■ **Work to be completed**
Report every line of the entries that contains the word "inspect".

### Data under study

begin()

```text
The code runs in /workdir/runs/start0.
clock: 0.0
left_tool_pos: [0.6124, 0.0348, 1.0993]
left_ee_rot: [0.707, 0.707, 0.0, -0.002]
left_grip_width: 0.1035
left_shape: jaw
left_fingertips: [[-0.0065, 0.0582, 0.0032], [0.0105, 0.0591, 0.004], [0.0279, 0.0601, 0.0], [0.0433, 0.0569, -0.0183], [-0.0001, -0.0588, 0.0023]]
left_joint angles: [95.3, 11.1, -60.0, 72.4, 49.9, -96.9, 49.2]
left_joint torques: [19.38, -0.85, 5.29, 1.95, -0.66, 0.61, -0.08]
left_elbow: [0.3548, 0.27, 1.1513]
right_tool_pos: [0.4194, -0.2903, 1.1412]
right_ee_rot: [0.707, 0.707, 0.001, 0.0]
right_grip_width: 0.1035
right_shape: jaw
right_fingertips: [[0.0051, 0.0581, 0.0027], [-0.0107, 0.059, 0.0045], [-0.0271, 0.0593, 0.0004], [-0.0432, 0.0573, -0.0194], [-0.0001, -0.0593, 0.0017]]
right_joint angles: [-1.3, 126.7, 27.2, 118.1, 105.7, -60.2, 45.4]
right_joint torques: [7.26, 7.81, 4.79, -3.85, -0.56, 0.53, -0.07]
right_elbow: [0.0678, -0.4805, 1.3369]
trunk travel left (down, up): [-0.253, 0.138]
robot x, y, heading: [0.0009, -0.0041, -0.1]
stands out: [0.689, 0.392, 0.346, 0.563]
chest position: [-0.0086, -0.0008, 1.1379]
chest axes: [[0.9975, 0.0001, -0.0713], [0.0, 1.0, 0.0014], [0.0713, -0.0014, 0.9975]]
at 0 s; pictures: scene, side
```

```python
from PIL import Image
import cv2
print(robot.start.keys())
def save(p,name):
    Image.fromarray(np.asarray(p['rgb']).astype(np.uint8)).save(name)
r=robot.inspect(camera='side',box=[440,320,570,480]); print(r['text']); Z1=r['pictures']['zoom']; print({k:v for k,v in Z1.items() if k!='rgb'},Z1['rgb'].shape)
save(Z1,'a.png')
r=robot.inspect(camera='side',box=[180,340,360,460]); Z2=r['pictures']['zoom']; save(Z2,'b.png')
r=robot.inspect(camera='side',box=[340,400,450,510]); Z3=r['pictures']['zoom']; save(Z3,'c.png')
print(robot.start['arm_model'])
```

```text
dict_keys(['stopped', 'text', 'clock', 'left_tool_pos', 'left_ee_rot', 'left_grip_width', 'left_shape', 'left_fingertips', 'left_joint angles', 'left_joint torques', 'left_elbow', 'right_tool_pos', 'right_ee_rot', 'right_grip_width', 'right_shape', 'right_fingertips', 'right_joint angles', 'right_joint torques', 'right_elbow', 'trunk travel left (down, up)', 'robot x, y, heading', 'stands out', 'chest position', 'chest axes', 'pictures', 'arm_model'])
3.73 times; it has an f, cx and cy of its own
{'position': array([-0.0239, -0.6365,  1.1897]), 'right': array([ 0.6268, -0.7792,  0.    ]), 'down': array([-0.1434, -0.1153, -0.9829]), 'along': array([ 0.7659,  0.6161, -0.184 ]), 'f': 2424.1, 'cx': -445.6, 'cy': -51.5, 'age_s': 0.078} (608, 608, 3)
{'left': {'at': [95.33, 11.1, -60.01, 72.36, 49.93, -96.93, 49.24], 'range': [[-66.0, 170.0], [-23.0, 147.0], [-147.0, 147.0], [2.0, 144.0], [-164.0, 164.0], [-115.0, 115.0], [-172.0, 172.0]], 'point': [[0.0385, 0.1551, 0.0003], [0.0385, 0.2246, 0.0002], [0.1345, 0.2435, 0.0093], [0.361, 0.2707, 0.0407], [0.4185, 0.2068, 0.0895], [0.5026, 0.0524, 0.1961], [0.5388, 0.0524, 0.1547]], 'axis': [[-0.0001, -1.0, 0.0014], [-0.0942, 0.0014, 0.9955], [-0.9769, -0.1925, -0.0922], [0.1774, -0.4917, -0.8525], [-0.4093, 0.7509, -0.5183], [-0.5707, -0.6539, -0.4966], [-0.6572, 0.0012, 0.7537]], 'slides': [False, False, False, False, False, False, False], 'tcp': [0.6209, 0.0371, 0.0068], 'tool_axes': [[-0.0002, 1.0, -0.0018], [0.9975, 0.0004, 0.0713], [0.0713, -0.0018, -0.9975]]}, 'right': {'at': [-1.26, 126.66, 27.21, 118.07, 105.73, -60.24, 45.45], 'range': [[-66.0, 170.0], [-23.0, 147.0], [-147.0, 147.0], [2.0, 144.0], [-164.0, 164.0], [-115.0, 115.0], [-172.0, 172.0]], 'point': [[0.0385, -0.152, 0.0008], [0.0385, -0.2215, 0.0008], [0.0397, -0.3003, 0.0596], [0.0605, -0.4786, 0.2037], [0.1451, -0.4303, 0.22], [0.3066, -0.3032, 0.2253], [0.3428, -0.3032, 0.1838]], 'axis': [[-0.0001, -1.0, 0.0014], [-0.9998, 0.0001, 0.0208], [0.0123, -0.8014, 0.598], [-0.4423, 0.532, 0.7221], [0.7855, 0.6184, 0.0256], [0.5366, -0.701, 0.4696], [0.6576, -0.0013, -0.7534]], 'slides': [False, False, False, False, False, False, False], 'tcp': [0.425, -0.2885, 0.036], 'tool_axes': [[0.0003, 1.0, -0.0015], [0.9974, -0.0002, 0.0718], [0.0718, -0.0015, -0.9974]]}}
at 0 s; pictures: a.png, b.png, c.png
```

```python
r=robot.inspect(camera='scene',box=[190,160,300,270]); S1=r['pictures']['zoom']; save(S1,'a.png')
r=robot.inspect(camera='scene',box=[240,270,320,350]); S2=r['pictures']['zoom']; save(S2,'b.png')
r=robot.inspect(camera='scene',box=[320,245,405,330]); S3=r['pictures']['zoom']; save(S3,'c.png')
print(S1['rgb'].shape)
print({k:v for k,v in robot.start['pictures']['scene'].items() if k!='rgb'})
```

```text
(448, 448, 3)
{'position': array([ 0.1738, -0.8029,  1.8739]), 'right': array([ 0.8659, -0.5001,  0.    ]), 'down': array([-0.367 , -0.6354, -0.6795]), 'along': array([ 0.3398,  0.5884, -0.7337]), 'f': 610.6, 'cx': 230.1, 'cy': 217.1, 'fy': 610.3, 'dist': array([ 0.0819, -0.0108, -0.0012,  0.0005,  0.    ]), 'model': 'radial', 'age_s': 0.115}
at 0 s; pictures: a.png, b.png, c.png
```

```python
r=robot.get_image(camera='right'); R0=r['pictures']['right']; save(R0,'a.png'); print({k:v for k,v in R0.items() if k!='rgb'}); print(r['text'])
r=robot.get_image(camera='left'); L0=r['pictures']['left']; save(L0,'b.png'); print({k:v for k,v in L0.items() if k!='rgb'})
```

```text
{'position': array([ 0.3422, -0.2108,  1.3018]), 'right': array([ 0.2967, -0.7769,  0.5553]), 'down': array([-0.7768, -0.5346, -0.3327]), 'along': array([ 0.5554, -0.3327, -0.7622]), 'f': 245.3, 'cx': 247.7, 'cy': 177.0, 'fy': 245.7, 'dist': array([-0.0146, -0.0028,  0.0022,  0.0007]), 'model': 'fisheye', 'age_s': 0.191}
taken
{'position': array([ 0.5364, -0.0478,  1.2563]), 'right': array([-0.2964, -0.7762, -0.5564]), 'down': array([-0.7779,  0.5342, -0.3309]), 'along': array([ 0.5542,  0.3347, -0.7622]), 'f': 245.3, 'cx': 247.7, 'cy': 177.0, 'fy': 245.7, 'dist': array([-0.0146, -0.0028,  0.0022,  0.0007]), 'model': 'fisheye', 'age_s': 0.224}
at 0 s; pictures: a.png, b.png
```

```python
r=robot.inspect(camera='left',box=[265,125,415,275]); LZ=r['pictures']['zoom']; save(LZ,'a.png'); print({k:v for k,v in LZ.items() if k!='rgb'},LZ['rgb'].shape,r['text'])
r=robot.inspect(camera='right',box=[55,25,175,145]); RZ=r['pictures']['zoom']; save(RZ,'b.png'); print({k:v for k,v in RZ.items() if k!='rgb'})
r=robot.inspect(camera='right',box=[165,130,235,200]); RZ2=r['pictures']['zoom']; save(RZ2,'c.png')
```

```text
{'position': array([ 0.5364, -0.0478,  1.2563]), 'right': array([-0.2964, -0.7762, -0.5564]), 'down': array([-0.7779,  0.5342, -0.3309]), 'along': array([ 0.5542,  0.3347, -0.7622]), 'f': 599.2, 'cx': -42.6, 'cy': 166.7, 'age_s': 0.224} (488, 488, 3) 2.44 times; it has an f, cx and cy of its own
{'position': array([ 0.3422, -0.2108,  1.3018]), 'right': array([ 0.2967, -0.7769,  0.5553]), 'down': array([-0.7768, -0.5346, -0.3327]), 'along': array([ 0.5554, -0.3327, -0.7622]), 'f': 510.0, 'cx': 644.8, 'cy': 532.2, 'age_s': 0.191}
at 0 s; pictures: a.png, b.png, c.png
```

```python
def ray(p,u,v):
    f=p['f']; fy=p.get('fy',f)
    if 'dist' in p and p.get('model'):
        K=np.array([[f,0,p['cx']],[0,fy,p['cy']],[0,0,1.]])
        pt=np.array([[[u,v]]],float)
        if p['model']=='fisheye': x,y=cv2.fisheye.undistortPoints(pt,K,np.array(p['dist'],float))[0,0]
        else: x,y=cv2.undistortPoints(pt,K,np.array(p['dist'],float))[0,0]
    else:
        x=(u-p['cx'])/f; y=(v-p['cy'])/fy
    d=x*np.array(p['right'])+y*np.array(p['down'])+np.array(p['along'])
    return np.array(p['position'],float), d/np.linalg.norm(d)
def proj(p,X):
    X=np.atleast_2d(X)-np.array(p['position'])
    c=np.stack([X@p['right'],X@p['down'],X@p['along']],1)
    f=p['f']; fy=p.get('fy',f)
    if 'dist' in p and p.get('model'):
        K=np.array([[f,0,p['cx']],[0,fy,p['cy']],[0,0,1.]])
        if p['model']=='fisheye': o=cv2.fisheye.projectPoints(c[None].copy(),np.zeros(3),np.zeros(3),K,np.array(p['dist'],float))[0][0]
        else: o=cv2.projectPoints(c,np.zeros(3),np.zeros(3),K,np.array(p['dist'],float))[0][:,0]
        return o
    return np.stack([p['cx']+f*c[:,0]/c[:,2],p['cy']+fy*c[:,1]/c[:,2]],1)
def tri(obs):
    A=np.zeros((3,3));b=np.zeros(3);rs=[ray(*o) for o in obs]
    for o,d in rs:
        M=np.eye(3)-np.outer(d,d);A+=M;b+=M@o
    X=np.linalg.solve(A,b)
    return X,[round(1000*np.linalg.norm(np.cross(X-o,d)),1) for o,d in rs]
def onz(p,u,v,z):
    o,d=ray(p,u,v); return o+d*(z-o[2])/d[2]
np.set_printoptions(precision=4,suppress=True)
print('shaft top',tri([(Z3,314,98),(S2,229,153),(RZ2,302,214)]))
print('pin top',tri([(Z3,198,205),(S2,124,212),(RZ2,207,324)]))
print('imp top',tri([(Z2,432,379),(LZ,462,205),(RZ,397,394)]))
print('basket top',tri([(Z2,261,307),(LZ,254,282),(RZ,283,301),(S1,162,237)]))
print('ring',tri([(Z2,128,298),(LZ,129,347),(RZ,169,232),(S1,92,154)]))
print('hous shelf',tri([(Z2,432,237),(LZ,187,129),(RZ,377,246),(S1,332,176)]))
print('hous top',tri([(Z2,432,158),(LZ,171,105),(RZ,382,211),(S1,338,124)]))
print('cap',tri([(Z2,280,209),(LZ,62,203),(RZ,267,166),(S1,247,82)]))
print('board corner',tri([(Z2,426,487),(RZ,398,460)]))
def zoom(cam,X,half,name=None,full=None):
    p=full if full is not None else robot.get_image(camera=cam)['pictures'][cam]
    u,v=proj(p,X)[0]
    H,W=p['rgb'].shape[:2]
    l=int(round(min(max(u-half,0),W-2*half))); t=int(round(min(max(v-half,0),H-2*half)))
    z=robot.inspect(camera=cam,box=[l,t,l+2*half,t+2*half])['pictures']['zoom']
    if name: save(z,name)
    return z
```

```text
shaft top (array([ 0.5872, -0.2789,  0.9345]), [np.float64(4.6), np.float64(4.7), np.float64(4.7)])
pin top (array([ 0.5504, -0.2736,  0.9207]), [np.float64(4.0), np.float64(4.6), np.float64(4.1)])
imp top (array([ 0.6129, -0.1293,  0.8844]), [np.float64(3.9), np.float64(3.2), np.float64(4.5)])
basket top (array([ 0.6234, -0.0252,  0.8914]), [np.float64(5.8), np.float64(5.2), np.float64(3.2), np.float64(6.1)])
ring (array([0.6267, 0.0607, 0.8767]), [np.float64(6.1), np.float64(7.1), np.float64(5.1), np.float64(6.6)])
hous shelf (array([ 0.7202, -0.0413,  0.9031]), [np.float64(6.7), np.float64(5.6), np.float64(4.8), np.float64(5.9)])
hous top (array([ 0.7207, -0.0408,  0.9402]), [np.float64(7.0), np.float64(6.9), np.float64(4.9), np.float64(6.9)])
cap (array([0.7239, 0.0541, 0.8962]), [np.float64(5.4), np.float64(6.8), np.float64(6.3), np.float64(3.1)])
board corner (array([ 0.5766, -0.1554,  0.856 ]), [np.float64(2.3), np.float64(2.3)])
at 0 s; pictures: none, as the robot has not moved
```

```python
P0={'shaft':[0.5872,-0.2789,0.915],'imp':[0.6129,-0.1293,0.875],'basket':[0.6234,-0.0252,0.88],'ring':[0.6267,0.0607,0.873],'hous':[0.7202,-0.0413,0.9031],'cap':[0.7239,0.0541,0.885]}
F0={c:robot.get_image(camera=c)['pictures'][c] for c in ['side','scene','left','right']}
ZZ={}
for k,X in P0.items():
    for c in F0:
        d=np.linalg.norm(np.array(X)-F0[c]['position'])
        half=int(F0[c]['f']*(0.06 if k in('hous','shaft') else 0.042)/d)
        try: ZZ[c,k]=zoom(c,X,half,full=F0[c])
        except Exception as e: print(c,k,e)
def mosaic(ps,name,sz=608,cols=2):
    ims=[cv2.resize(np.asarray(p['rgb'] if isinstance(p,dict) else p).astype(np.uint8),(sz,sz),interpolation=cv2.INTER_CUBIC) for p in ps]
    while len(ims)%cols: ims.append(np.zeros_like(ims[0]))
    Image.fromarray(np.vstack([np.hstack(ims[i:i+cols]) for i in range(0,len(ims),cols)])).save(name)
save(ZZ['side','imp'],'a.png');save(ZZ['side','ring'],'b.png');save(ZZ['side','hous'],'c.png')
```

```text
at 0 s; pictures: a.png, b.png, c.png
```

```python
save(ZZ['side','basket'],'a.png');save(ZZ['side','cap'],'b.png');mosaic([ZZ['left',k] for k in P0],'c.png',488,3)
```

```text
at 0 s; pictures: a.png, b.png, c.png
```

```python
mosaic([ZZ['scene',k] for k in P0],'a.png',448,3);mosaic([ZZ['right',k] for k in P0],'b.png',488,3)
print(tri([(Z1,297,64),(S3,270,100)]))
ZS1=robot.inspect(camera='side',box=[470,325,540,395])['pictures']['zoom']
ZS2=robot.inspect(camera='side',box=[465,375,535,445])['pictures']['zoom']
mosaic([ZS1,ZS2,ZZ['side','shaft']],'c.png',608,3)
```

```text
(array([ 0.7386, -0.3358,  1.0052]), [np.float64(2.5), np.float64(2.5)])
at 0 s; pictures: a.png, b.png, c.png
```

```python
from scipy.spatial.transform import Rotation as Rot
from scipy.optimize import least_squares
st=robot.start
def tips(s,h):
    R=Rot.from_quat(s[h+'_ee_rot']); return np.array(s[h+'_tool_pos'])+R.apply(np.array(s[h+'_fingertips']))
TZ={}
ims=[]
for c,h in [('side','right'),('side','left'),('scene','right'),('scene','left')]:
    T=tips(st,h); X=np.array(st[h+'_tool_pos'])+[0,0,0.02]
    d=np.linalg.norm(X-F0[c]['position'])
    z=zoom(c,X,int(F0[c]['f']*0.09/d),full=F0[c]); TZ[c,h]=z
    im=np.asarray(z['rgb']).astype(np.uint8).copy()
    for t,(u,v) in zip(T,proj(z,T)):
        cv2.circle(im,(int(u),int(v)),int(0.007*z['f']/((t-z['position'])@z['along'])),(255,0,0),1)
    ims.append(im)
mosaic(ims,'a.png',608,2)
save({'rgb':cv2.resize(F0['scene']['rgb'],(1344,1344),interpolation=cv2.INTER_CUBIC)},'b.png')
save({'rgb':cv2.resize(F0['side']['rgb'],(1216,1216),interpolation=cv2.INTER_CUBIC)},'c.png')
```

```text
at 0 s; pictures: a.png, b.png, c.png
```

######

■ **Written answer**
r=robot.inspect(camera='side',box=[440,320,570,480]); print(r['text']); Z1=r['pictures']['zoom']; print({k:v for k,v in Z1.items() if k!='rgb'},Z1['rgb'].shape)
r=robot.inspect(camera='side',box=[180,340,360,460]); Z2=r['pictures']['zoom']; save(Z2,'b.png')
r=robot.inspect(camera='side',box=[340,400,450,510]); Z3=r['pictures']['zoom']; save(Z3,'c.png')
r=robot.inspect(camera='scene',box=[190,160,300,270]); S1=r['pictures']['zoom']; save(S1,'a.png')
r=robot.inspect(camera='scene',box=[240,270,320,350]); S2=r['pictures']['zoom']; save(S2,'b.png')
r=robot.inspect(camera='scene',box=[320,245,405,330]); S3=r['pictures']['zoom']; save(S3,'c.png')
r=robot.inspect(camera='left',box=[265,125,415,275]); LZ=r['pictures']['zoom']; save(LZ,'a.png'); print({k:v for k,v in LZ.items() if k!='rgb'},LZ['rgb'].shape,r['text'])
r=robot.inspect(camera='right',box=[55,25,175,145]); RZ=r['pictures']['zoom']; save(RZ,'b.png'); print({k:v for k,v in RZ.items() if k!='rgb'})
r=robot.inspect(camera='right',box=[165,130,235,200]); RZ2=r['pictures']['zoom']; save(RZ2,'c.png')
    z=robot.inspect(camera=cam,box=[l,t,l+2*half,t+2*half])['pictures']['zoom']
ZS1=robot.inspect(camera='side',box=[470,325,540,395])['pictures']['zoom']
ZS2=robot.inspect(camera='side',box=[465,375,535,445])['pictures']['zoom']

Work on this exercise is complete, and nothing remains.